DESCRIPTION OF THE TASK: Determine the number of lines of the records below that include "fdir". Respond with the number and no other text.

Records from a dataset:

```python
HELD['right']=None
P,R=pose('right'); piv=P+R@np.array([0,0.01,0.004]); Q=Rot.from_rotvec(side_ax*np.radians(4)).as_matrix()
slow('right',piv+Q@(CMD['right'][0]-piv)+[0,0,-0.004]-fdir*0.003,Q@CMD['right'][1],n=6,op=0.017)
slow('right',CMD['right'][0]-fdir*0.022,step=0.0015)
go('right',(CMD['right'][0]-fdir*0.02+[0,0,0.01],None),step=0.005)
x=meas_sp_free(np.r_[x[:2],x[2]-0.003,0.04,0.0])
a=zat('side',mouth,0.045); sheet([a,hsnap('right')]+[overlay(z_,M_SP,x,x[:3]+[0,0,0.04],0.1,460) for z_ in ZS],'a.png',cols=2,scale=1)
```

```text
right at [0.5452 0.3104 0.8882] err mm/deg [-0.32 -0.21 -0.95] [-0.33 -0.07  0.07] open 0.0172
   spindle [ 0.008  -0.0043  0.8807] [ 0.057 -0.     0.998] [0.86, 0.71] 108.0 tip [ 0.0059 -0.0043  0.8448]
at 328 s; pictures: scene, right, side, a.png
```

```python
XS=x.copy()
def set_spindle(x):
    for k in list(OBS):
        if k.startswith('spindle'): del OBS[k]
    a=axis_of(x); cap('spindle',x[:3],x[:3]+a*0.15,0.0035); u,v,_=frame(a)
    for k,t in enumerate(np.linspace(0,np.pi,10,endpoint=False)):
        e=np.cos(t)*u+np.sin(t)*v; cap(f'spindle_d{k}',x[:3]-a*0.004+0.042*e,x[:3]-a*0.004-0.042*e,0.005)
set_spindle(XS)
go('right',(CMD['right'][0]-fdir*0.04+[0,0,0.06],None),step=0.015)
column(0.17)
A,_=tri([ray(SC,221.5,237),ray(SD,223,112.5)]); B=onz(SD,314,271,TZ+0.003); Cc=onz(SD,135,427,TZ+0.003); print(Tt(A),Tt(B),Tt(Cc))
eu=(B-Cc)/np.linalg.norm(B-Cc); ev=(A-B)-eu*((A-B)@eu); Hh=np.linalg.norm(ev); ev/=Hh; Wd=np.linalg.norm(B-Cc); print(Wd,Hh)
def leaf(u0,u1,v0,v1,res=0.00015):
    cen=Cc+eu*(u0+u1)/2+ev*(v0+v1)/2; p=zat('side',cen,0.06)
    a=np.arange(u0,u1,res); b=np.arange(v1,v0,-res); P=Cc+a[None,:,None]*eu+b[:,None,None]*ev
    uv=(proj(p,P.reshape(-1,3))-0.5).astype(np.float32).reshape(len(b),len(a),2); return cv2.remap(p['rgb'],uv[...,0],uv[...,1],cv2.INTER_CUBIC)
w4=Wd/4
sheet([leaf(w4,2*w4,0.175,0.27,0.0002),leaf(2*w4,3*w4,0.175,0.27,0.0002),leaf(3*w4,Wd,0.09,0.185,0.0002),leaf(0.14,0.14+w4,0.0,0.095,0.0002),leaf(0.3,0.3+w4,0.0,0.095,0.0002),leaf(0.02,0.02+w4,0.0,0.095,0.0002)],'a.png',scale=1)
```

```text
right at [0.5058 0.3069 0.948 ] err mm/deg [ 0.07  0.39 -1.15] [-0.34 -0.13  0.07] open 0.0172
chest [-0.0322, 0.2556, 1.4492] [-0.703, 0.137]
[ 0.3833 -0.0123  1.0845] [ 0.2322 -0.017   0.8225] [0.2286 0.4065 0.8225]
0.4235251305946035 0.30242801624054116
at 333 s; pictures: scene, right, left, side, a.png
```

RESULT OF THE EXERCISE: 4